Dalam era digital saat
ini, YouTube dan media sosial lainnya menjadi jendela dunia yang memperlihatkan
berbagai potret kehidupan manusia. Tayangan tentang kemewahan dan kekayaan
berlimpah sering kali berdampingan dengan gambaran kehidupan yang penuh keterbatasan
dan kemiskinan. Kontras yang mencolok ini menciptakan paradoks yang mengusik
kesadaran atau teror ka Putu Wijaya.
Di satu sisi, kita
melihat kehidupan yang bergelimang kemewahan. Mobil-mobil mewah berjejer di
garasi yang luas, kapal pesiar dengan fasilitas megah bahkan kolam renang di
dalmnya, jam tangan berharga miliaran rupiah, serta tas dan pakaian dari merek
ternama yang nilainya melebihi rumah bagi sebagian orang. Ada pula sajian
makanan eksklusif dengan harga puluhan juta per porsi, serta perjalanan
keliling dunia yang tampaknya menjadi hal biasa bagi mereka yang beruntung.
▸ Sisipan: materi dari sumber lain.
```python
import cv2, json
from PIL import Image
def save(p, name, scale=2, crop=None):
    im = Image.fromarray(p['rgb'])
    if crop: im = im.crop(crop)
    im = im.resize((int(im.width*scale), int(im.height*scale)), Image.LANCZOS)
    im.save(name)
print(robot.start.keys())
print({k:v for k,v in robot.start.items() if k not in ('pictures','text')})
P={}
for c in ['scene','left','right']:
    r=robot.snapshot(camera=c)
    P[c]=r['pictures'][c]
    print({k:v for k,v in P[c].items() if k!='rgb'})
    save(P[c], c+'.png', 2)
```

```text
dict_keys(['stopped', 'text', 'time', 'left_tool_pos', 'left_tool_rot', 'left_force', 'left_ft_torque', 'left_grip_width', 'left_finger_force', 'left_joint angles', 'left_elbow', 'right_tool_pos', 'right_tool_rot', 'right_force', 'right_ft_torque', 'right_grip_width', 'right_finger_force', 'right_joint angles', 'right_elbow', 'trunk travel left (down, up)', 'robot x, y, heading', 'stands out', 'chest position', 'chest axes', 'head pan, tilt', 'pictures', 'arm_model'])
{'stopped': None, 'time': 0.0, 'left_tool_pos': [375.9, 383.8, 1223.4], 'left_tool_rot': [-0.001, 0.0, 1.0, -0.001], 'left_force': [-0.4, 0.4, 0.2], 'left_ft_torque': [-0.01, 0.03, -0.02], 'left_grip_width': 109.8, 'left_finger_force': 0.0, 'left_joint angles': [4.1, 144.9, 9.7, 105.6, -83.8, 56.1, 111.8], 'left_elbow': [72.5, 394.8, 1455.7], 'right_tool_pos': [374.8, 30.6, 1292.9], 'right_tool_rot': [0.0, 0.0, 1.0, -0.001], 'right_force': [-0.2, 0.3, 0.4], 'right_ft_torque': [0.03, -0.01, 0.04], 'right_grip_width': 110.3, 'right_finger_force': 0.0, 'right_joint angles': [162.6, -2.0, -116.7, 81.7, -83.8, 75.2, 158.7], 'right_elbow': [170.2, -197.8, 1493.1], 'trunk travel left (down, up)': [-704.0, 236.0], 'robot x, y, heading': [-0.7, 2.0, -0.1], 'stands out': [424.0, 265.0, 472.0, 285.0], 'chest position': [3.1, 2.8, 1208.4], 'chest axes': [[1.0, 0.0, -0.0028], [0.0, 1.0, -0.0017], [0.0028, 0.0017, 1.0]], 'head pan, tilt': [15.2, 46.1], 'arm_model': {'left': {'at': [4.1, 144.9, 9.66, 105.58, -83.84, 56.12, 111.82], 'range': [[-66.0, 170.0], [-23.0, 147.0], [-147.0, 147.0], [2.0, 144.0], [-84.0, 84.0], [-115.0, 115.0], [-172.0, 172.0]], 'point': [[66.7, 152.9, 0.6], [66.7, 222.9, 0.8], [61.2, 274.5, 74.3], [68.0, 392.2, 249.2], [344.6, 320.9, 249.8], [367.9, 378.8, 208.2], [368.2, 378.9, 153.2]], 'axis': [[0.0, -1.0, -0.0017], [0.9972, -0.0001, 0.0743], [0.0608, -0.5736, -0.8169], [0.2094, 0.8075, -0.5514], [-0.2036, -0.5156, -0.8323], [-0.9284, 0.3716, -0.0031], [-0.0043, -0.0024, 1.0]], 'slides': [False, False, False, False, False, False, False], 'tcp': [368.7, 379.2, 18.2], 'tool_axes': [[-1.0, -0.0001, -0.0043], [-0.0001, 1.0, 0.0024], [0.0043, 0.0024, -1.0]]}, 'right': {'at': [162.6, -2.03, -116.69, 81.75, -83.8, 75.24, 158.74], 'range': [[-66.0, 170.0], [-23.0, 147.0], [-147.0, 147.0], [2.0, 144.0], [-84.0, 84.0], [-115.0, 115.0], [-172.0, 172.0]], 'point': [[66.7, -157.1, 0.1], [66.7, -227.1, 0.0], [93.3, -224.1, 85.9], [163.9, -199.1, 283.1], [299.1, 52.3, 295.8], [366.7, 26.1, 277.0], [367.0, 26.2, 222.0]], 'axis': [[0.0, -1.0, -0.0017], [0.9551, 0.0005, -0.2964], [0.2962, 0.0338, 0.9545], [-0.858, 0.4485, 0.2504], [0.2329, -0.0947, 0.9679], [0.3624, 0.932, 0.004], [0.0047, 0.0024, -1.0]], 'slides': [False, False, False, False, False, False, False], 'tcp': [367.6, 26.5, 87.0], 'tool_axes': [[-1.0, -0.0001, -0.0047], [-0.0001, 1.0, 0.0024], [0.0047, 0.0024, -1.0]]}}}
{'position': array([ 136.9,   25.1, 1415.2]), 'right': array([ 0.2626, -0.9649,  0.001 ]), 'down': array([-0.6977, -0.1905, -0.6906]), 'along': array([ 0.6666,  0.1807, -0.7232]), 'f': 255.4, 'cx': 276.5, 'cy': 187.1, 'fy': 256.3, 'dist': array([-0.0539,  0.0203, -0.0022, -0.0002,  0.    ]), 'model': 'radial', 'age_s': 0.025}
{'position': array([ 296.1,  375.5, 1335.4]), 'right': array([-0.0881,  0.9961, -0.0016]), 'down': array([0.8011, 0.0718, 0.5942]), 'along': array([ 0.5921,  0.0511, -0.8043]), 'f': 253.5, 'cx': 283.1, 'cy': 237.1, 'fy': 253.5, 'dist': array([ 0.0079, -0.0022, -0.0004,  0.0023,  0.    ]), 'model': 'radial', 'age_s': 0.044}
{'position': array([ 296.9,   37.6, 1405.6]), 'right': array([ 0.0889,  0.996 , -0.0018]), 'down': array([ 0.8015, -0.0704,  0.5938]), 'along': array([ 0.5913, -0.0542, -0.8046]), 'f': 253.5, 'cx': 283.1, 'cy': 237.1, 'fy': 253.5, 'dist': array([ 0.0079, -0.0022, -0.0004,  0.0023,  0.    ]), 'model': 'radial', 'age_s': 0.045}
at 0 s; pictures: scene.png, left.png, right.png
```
Orang-orang dalam lapisan ini menikmati kehidupan duniawi yang serupa dengan
surga, Hingga boleh jadi mereka enggan membayangkan alam keabadian dan berpindah
kehidupan di surgawi bumi.
Namun, di sisi lain,
ada realitas kehidupan yang sangat berbeda. Desa-desa dengan rumah gubuk reyot,
pakaian lusuh yang tak lagi layak, dan makanan seadanya dengan harga tak lebih
dari lima ribu rupiah per porsi. Penghasilan harian yang tak seberapa membuat
mereka harus bekerja keras untuk sekadar bertahan hidup. Setara lima kilogram
beras premium.
Meski begitu, dalam
keterbatasan, mereka tetap menyambut orang lain dengan keramahan dan ketulusan.
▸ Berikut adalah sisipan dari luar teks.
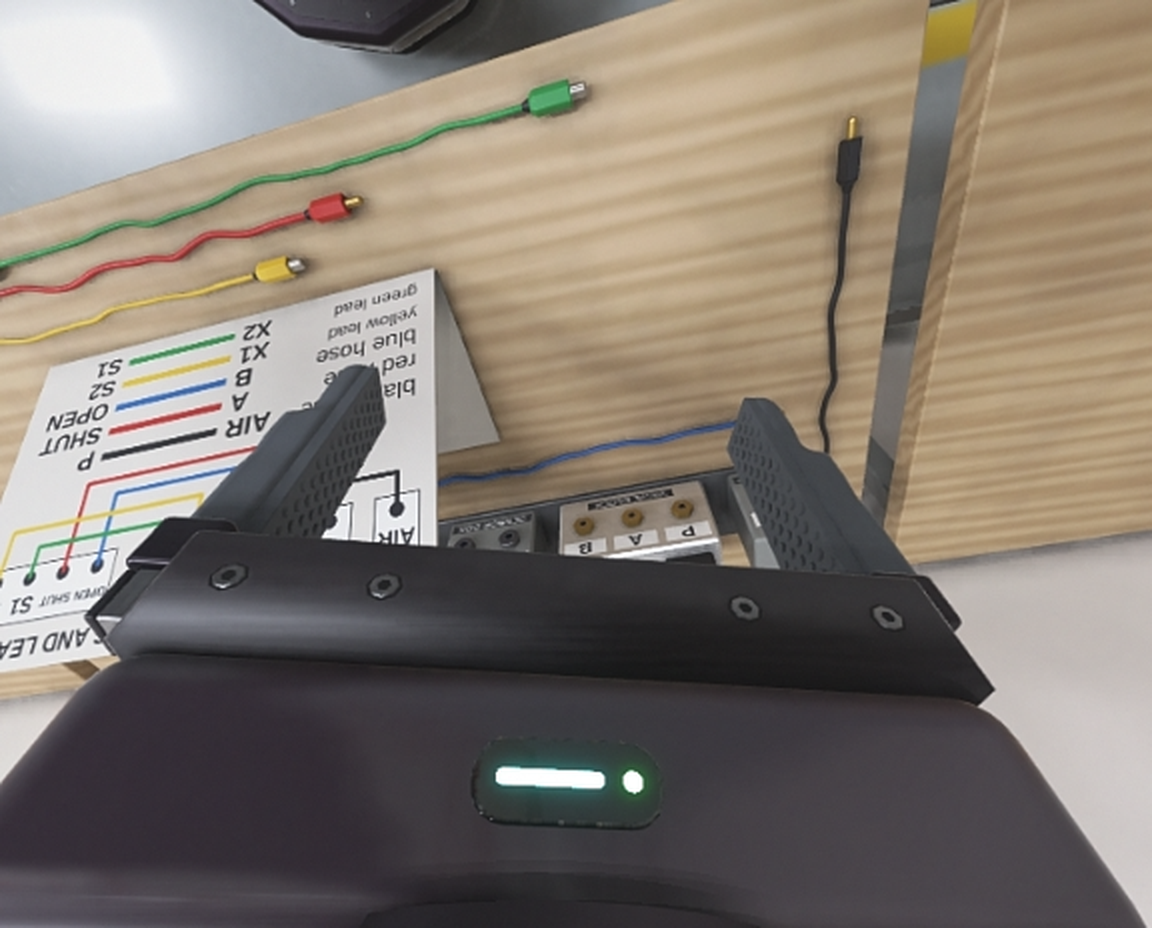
Harapan mereka lebih tertuju pada kehidupan setelah mati, dengan keyakinan
bahwa surga akan memberikan kedamaian yang tak bisa mereka dapatkan di dunia.
Perbedaan mencolok ini
menimbulkan pertanyaan mendalam: apakah kesenjangan ini perlu mendapat
perhatian lebih? Haruskah ada Upaya-upaya untuk memperkecil jurang pemisah
antara yang berlimpah dan yang kekurangan?
Dalam sistem ekonomi
yang ada sekarang ini, kekayaan cenderung terkonsentrasi pada segelintir orang,
sementara sebagian besar lainnya berada dalam keterbatasan. Kemiskinan bukan
hanya persoalan ekonomi, tetapi juga mencerminkan ketidakadilan struktural.
Sebagian orang
berpendapat bahwa setiap individu memiliki hak untuk menikmati hasil jerih
payahnya, termasuk dalam bentuk kekayaan dan kemewahan. Namun, apakah orang-orang
superkaya pernah memikirkan realitas kehidupan di luar lingkaran mereka.
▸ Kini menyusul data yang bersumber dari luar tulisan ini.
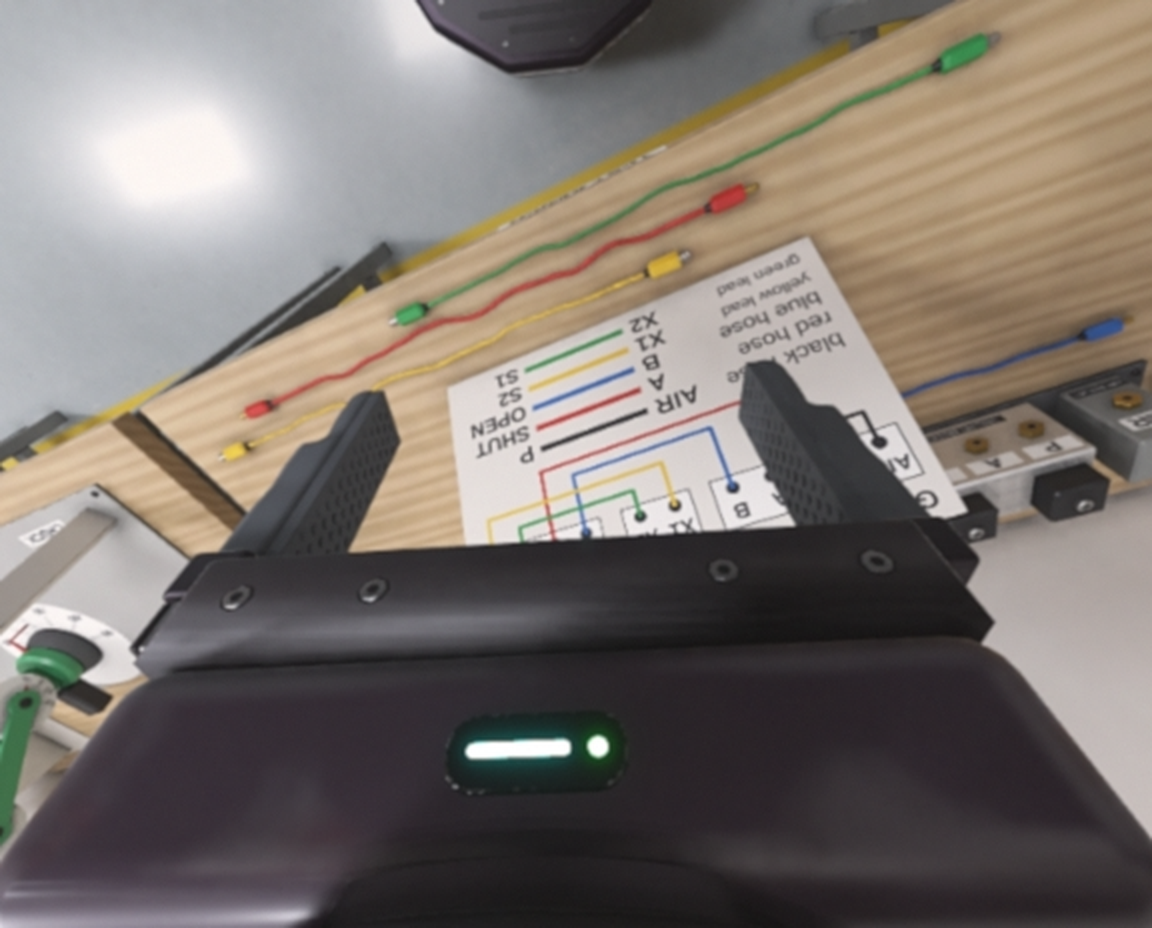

Kepekaan sosial bukanlah kewajiban, tetapi lebih kepada panggilan moral. Mereka
yang memiliki privilese bisa berperan lebih besar dalam menciptakan
keseimbangan sosial melalui berbagai bentuk kepedulian, seperti filantropi,
investasi sosial, atau kebijakan yang berpihak pada pemerataan kesejahteraan.
YouTube dan media
sosial telah menjadi ruang yang menampilkan kedua sisi kehidupan ini. Tayangan
tentang kemewahan dan kemiskinan seharusnya tidak sekadar menjadi tontonan yang
menghibur atau mengejutkan, melainkan harus menjadi pemicu kesadaran. Kita tidak
bisa menutup mata terhadap kesenjangan yang ada. Maka, upaya pemerataan
kesejahteraan bukan sekadar utopia, tetapi bisa diwujudkan dengan kesadaran
kolektif dan langkah nyata dari yang memiliki kelebihan.
Pada akhirnya,
pertanyaan tentang perlu atau tidaknya kepedulian terhadap kesenjangan bukanlah
pertanyaan yang sulit dijawab. Manusia, sebagai makhluk sosial, memiliki
tanggung jawab moral untuk menciptakan keseimbangan dalam kehidupan. Bukan
tentang menyamaratakan kekayaan, tetapi tentang memastikan bahwa setiap orang
memiliki kesempatan yang adil untuk hidup layak dan bermartabat. Dengan begitu,
kita tidak hanya menjadi penonton dari paradoks kehidupan, tetapi juga menjadi
bagian dari solusi untuk menciptakan dunia yang lebih berkeadilan.